Por lo general, estimo que los taxistas no tienen por que ser poliglotas. Que bastante tienen con aprenderse las direcciones de las calles a las cuales te puedes dirigir.
Curiosamente, hace un tiempo salió un estudio en el cual se indicaba que normalmente la capacidad cerebral no se ampliaba a partir de una edad, excepto el cerebro de los taxistas y de los conductores de grandes distancias, los cuales al necesitar aprender y memorizar continuamente nuevas direcciones, no paraban de estimular una determinada parte del cerebro, desarrollándola.
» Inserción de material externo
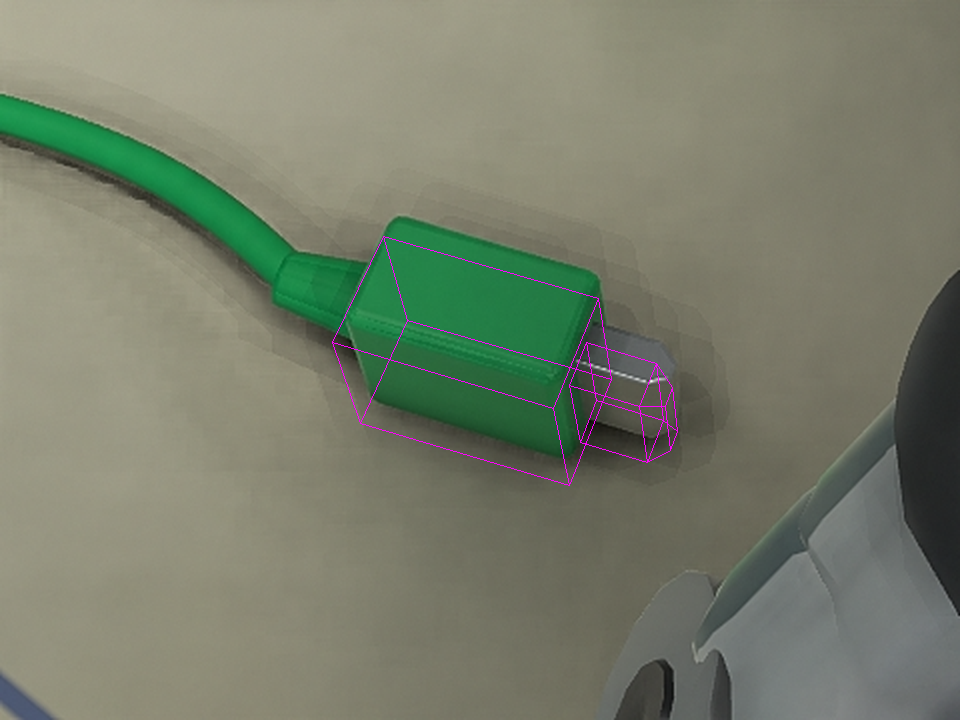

Pero luego llego el GPS, y se jodio todo.
Total, que a mi llegada del aeropuerto, me estaba esperando este taxista chino, un tio elegante y bien peinado con un coche muy bonito, si señor, pero el tío no me entendía, y lo peor de todo es que yo tenía la dirección apuntada, y el GPS no la reconocía.
En el fondo del salpicadero, destacaba el típico gato de la suerte que encuentras en cualquier todo a 100. Este movía su pata de arriba abajo, que gracioso el jodio. Pero el GPS no funcionaba, así que al final tuvimos que echar mano del mapa de la zona para aclararnos.
Depender de la tecnología tanto, nos puede dejar tirados, y no hay gato de la suerte que te libre de esta.